For example, the tensor power $\mathbf{2}\otimes \mathbf{2}$ decomposes as $$\mathbf{2}\otimes \mathbf{2} = \mathbf{1} \oplus \mathbf{3},$$ where $\mathbf{1} \simeq\Lambda^2(\mathbf{2})$ is the space of alternating tensors over $\mathbf{2}$ and where $\mathbf{3} \simeq S^2(\mathbf{2})$ is the space of symmetric tensors over $\mathbf{2}$.

Likewise, for higher tensor powers of the fundamental representation, we can decompose the space into irreducible representations composed of tensors of mixed symmetry, corresponding to different Young tableaux.

As far as I'm aware, the techniques that I know of only allow us to do this sort of decomposition for tensor powers of the fundamental rep. Is there anyway to generalize this to other irreducible reps? For example, we know that $$\mathbf{3} \otimes \mathbf{3} = \mathbf{1} \oplus \mathbf{3} \oplus \mathbf{5}.$$ Do these irreducible subspaces correspond to symmetric/antisymmetric tensors over $\mathbf{3}$? If so, how can we find the relevant decomposition? Are there ways of classifying the symmetric/anti-symmetric/mixed-symmetric subspaces of $\mathbf{n}^{\otimes k}$ in general?

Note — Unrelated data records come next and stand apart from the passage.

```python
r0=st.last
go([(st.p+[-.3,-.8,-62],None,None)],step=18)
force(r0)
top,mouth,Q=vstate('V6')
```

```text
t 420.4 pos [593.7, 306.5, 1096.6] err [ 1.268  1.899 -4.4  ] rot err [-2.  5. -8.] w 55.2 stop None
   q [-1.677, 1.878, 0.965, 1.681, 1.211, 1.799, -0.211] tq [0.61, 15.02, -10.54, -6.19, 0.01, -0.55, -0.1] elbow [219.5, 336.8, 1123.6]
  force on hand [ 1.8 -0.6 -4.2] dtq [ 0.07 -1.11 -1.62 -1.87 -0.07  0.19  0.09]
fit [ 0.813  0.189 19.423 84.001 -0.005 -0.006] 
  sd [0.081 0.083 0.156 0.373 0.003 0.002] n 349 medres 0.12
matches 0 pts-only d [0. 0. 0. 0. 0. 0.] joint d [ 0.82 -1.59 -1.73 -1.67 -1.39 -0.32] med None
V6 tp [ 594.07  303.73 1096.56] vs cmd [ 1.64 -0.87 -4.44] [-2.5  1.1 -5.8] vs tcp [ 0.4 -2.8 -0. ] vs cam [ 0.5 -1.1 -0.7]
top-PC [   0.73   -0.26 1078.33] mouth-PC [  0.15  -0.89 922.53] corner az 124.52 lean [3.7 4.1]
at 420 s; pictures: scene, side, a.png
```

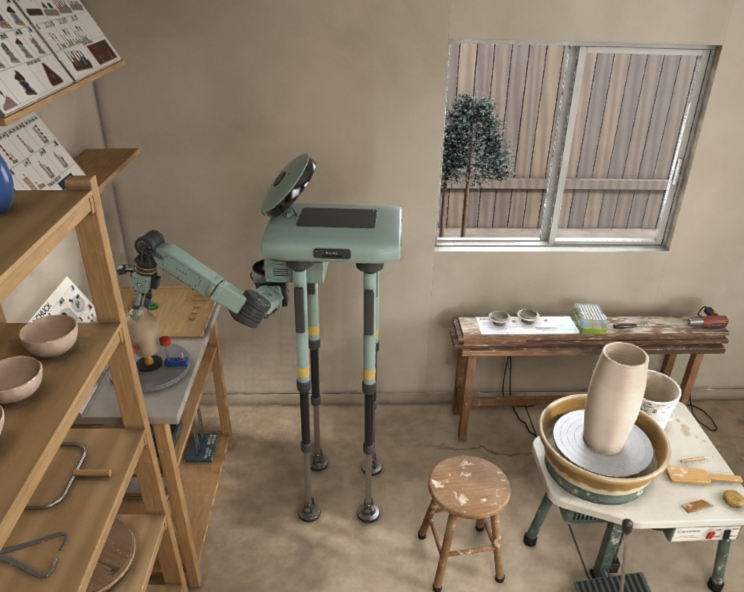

I am looking for references relating to the above questions (although if the answer is short and simple, feel free to just answer the question). I don't know very much representation theory, so I don't know if this is a well known problem with a solution or if it's intractable. If there are solutions for $SU(N)$ in general, I would be interested to know as well.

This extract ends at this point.